Russias ruble recovers despite western sanctions

Russia’s ruble recovers despite western sanctions

Issued on: 04.08.2022 – 23:08

MOSCOW (AFP) – After a historic collapse in the wake of Russia’s military offensive in Ukraine, the ruble has staged a spectacular recovery, helped by tight capital controls and energy exports.

However, analysts say that success is in many ways artificial and bodes ill for the health of Russia’s economy.

The February 24 military operation unleashed unprecedented Western sanctions on Moscow, sending the ruble into free fall and accelerating already high inflation.

Four days after President Vladimir Putin sent troops to the pro-Western country, the central bank hiked interest rates to more than 20 percent to prop up the financial system.

In a surprise move on Friday, the central bank cut interest rates to 17 percent and said risks to financial stability “had stopped increasing for now.”

“It is clear that the Central Bank of Russia believes that the Russian economy is now emerging from the most acute phase of its crisis and that such tight monetary conditions are no longer justified,” said Liam Peach, emerging Europe economist at Capital Economics.

The ruble’s return to levels last seen before Moscow’s military campaign began is a sign the economy may be adjusting to sanctions, economists say.

– “Exports are solid” –

Sofya Donets, chief economist at Renaissance Capital, said the ruble’s rebound was helped by an unprecedented trade surplus amid high energy prices.

Chart showing the international reserves of the Central Bank of Russia 1992-2022

Chart showing Central Bank of Russia International Reserves 1992-2022 Gal ROMA AFP/File

“There has been a drop in imports, partly due to sanctions, partly due to insecurity and logistical disruption,” she told AFP.

“But exports are solid, and with commodity prices strong, we expect a historically high account surplus of $20-25 billion in March.”

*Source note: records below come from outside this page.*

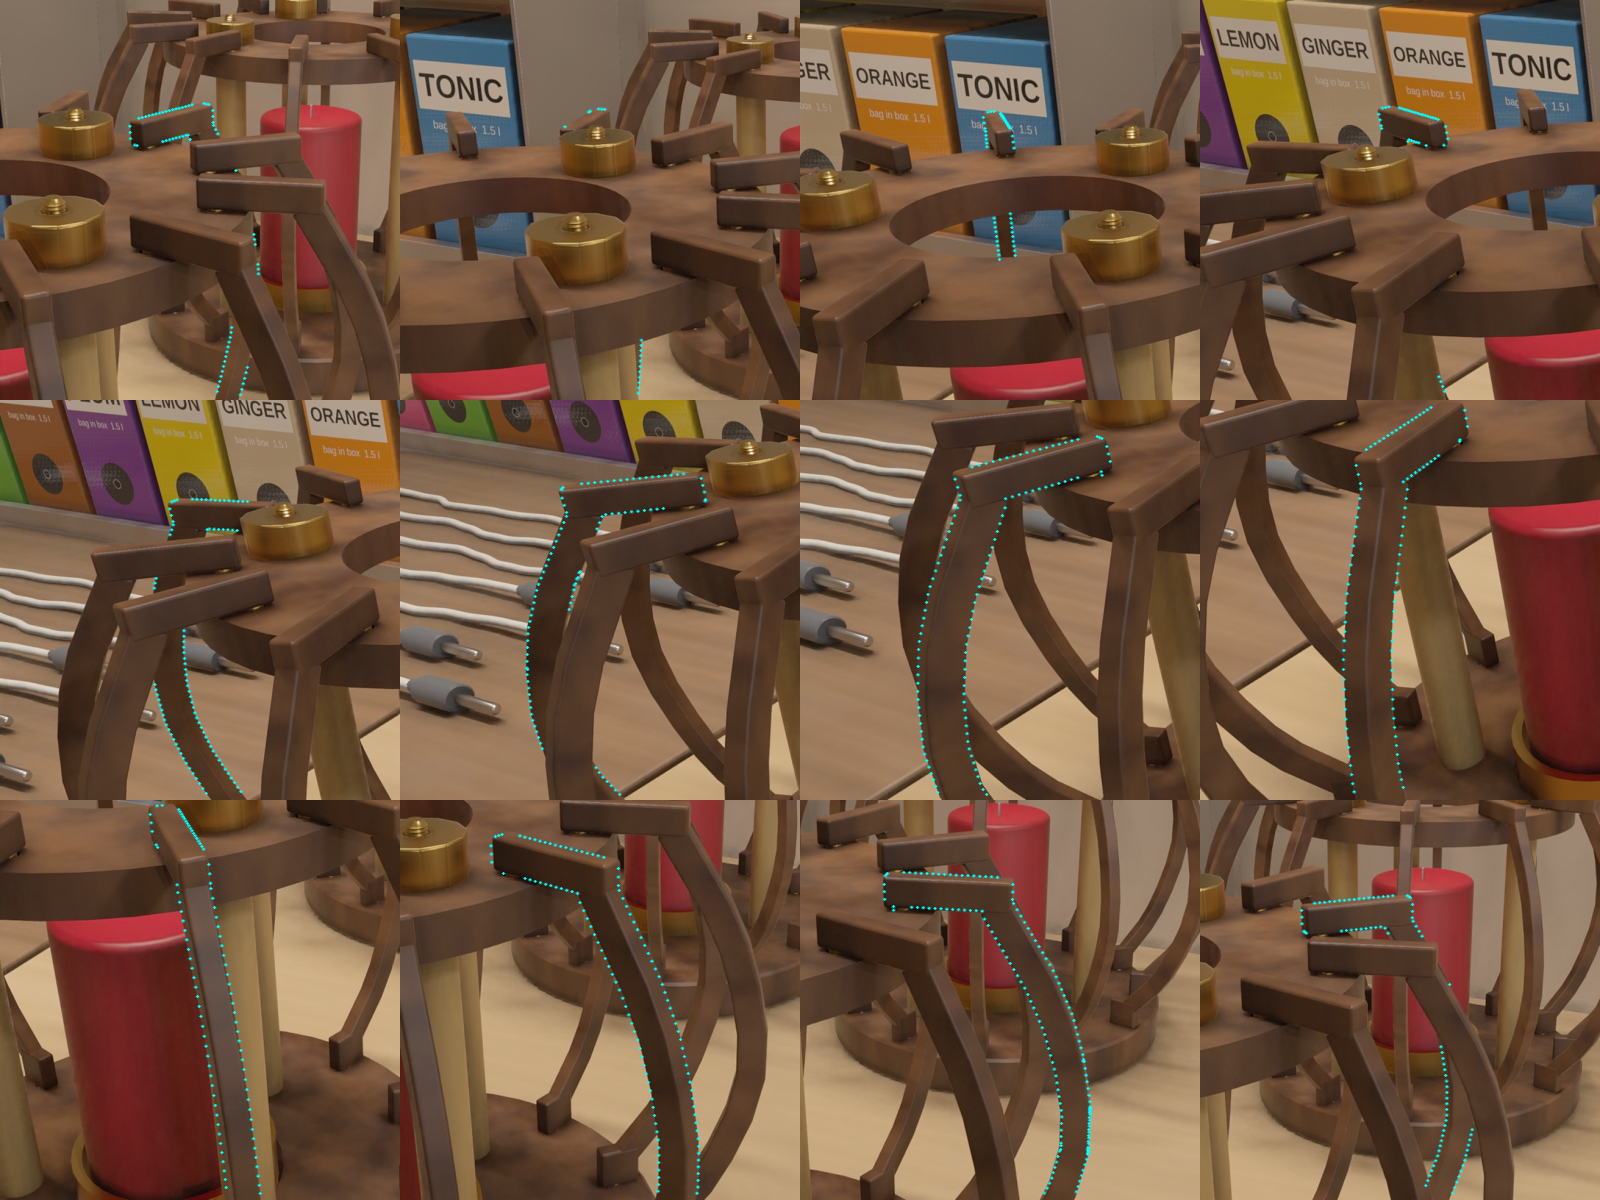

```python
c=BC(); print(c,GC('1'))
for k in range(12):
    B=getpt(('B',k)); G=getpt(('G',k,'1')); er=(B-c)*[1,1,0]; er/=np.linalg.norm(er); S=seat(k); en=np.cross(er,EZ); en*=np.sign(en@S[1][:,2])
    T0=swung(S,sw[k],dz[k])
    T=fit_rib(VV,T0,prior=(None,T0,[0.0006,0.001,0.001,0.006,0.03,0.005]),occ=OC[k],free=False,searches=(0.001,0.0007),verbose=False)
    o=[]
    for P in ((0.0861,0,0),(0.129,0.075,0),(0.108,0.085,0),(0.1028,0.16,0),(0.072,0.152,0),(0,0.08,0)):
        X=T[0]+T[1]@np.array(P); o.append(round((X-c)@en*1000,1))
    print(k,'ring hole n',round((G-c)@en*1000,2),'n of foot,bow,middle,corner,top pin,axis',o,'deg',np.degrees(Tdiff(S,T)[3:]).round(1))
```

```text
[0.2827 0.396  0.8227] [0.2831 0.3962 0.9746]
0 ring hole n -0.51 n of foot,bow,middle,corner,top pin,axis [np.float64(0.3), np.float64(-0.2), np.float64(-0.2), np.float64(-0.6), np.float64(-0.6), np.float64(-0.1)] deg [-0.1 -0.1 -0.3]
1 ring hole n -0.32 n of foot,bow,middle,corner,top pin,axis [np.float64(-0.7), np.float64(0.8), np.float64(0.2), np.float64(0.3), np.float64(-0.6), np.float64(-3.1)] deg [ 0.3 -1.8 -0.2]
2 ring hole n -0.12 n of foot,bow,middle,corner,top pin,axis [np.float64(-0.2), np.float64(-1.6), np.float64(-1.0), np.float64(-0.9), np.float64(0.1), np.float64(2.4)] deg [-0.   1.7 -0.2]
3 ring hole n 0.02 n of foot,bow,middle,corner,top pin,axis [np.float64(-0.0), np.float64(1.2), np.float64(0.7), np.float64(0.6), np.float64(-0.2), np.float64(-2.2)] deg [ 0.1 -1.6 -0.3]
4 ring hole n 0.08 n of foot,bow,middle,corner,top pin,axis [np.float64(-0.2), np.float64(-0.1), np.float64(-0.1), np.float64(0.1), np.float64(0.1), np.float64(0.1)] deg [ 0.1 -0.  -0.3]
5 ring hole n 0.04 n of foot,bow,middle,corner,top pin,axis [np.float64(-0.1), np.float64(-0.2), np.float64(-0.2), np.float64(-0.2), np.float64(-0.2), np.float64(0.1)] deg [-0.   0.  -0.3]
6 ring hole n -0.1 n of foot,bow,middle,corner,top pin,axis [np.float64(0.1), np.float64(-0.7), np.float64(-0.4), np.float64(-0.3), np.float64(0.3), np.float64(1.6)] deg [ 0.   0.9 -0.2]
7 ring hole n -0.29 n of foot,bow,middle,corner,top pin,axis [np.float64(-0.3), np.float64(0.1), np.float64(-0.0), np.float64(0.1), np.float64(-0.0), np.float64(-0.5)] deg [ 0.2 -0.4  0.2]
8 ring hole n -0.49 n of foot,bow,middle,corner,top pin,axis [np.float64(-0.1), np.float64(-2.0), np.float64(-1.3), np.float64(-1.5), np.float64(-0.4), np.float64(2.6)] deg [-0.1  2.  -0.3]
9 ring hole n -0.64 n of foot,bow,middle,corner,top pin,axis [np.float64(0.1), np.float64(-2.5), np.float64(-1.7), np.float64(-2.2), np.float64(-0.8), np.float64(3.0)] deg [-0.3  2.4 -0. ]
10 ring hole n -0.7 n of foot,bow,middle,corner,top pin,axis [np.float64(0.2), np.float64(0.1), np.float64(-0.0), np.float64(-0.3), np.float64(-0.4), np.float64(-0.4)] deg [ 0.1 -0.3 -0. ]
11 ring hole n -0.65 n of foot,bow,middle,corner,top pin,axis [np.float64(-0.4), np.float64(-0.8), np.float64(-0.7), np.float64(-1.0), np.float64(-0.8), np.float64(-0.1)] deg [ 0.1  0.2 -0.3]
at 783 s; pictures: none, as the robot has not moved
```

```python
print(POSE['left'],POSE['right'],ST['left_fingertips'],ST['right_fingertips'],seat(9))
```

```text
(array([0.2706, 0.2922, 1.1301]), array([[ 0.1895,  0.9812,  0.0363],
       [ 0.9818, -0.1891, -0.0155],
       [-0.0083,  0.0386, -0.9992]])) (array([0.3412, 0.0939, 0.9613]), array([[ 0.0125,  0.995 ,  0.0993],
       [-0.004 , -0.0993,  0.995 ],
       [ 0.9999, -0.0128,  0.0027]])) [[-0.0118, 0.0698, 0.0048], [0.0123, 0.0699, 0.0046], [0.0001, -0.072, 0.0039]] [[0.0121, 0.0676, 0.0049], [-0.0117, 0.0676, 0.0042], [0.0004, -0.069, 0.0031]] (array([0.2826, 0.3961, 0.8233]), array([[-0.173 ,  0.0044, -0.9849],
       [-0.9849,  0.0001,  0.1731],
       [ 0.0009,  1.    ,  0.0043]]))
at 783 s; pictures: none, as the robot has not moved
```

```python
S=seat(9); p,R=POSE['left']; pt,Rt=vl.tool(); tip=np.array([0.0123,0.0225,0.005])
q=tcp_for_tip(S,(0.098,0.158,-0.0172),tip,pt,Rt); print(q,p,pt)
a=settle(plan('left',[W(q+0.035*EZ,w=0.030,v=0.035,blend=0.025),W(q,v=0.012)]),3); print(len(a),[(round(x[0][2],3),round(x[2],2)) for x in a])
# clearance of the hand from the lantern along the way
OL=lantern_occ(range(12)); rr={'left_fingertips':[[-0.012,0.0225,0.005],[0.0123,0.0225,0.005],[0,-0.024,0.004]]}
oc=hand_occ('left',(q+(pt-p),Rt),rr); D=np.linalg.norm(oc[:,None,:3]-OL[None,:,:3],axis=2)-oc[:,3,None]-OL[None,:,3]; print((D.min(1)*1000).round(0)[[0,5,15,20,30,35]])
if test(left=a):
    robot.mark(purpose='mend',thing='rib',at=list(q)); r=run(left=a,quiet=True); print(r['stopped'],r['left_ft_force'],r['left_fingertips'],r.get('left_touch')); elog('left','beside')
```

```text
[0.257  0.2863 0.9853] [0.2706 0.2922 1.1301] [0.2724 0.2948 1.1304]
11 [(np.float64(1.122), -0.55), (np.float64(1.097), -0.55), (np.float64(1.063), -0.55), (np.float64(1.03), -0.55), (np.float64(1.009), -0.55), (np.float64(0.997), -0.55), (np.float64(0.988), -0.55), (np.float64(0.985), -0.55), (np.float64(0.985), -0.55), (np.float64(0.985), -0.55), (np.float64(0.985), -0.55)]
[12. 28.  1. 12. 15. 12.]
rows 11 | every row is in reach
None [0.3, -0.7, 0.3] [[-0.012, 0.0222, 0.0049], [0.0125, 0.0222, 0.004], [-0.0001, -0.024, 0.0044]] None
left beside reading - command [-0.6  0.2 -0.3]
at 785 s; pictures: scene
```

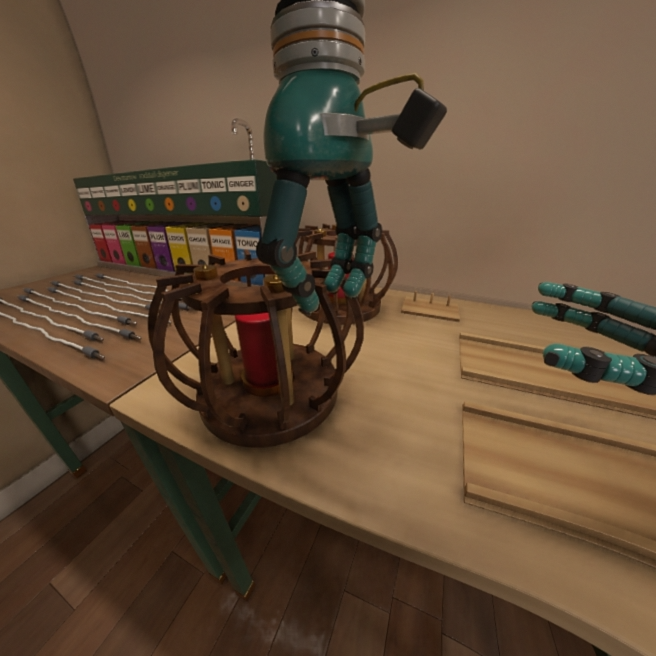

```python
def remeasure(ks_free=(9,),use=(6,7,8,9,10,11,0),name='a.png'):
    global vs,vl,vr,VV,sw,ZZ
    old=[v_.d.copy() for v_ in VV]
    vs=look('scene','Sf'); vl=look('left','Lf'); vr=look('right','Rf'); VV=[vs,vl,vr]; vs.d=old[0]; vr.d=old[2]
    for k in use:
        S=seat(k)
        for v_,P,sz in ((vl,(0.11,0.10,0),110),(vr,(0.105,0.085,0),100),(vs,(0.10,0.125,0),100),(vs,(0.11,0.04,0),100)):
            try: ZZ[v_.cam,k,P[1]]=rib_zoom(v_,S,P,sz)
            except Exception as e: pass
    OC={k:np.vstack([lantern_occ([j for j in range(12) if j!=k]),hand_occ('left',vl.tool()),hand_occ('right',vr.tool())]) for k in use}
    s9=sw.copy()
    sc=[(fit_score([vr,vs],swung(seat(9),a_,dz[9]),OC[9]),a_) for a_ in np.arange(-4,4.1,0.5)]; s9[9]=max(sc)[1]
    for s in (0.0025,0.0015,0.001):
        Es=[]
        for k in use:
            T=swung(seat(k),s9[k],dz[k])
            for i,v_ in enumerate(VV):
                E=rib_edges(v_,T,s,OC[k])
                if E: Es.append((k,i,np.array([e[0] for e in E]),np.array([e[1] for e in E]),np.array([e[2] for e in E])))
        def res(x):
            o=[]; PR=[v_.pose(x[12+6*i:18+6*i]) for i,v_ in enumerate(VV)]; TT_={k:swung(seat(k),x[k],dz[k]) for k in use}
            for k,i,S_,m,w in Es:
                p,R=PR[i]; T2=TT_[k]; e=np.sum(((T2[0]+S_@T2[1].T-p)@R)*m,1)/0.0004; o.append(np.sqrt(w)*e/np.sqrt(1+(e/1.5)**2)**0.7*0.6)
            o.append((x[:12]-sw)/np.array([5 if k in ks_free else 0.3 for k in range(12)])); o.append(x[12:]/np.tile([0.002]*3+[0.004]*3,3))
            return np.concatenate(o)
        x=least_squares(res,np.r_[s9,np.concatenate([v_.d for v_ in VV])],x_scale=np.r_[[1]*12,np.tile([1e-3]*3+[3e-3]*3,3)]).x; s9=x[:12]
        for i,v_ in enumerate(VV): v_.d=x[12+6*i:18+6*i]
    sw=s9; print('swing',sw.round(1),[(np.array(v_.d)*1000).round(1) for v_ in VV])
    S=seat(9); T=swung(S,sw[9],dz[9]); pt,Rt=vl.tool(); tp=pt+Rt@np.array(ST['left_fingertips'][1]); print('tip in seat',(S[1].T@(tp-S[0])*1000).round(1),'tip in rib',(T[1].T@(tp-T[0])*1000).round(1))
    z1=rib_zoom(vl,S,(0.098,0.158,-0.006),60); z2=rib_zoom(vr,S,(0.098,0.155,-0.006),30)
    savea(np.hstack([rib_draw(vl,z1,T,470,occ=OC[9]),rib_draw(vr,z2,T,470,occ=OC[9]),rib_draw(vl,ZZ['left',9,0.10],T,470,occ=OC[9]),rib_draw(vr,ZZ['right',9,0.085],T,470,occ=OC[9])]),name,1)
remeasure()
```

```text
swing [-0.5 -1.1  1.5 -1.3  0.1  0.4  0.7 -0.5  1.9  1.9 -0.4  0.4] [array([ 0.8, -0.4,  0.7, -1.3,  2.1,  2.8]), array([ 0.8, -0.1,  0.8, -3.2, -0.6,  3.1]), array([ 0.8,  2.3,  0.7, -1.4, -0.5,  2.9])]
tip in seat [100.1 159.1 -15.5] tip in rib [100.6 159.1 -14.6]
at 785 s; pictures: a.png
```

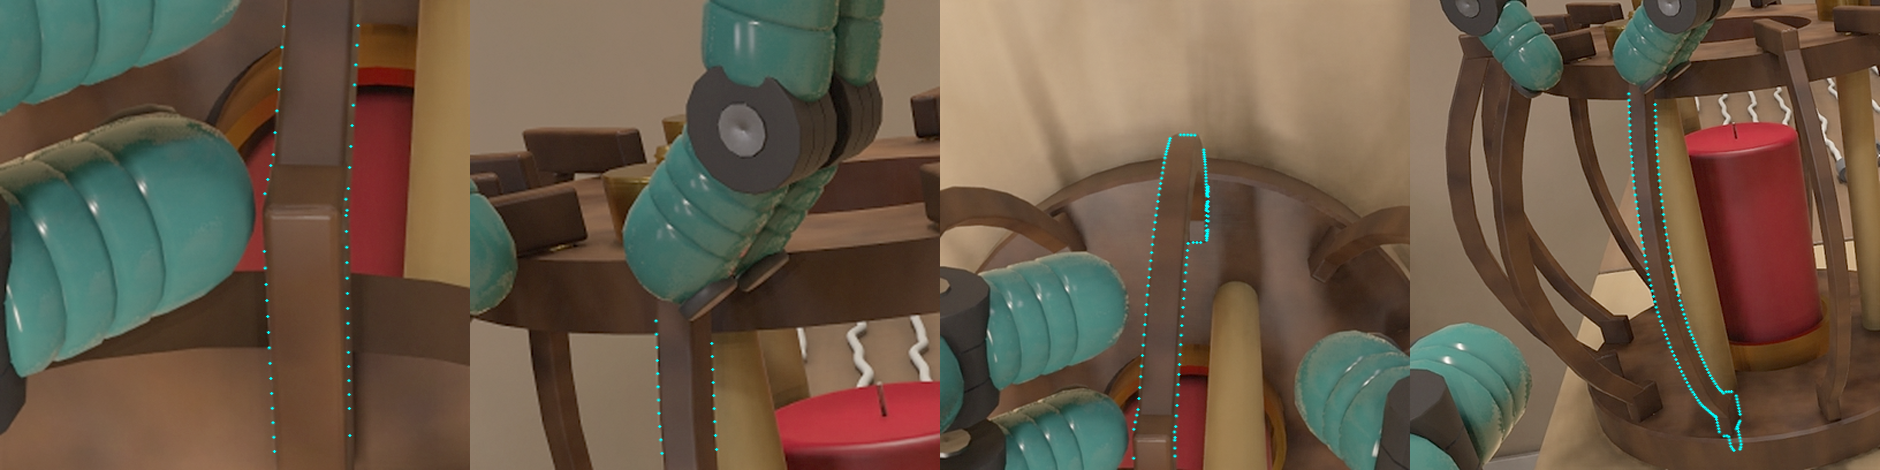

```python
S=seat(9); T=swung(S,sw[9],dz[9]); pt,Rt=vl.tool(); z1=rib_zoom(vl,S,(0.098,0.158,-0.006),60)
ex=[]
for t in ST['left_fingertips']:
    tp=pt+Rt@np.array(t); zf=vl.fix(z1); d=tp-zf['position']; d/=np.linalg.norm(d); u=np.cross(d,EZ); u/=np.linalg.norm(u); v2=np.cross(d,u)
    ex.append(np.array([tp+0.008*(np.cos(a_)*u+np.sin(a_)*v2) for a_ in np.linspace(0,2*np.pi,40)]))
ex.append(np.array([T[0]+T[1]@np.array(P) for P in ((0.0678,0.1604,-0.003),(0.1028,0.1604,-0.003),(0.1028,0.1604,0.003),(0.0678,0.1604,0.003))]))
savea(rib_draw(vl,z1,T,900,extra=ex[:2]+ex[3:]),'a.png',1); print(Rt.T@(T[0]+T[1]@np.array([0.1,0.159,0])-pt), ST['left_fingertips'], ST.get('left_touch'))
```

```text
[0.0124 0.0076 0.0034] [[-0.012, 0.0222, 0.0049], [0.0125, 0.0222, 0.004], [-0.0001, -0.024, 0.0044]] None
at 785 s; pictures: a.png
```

Oil and gas, Russia’s main exports, continue to flow abroad, filling Russia’s coffers.

The United States has banned Russian oil imports and the EU has imposed a ban on Russian steel imports, but these penalties have largely spared key Russian exports.

“It only affects five percent of Russian exports, so it’s not that much,” Donets said.

Robust exports were complemented by tight capital controls put in place by the central bank.

The West froze about $300 billion of Russia’s foreign exchange reserves abroad, a move Foreign Minister Sergei Lavrov has described as “stealing”.

To counter the sanctions, export companies were forced to sell 80 percent of their export earnings to buy rubles.

Russians have also been banned from withdrawing or taking out more than $10,000 in foreign currency, and foreign investors have been banned from selling Russian assets.

Late on Friday, the central bank eased some restrictions and said that from April 18 it would lift the ban on buying dollars and euros introduced in early March.

– ‘PR campaign’ –

However, the ruble’s rapid recovery does not mean a strong economy, analysts said.

“Russian equities and the ruble currently remain decoupled from global macro factors and news flow due to capital controls,” Alfa Bank said in a statement.

The lender estimates that the ruble will trade at around 80-85 to the dollar in the near term.

Economists believe the worst economic impact of the sanctions is yet to come and expect Russia, which relies heavily on imports of manufacturing equipment and consumer goods, to plunge into a deep recession.

Russia’s inflation rate hit 16.7 percent on a yearly basis in March, the state statistics agency said on Friday, a level not seen since 2015, while food prices rose even more.

Capital Economics pointed out that the 7.6 percent monthly increase in consumer prices in Russia in March was “the highest monthly increase since the 1990s”.

Renaissance Capital analysts predict annual inflation will peak at 24 percent this summer.

Donets said that “the market is in a sense destroyed”.

“We now have a closed financial system,” she added.

“Where would the ruble be if there were no capital controls? It’s very difficult to say, there was no precedent.”

Timothy Ash, emerging markets strategist at BlueBay Asset Management, was blunt, saying the Bank of Russia was “heavily managing/manipulating this”.

“It’s not a liquid market,” he told AFP in comments via email.

“This is a PR campaign by the Central Bank of Russia as a tool of the Kremlin.”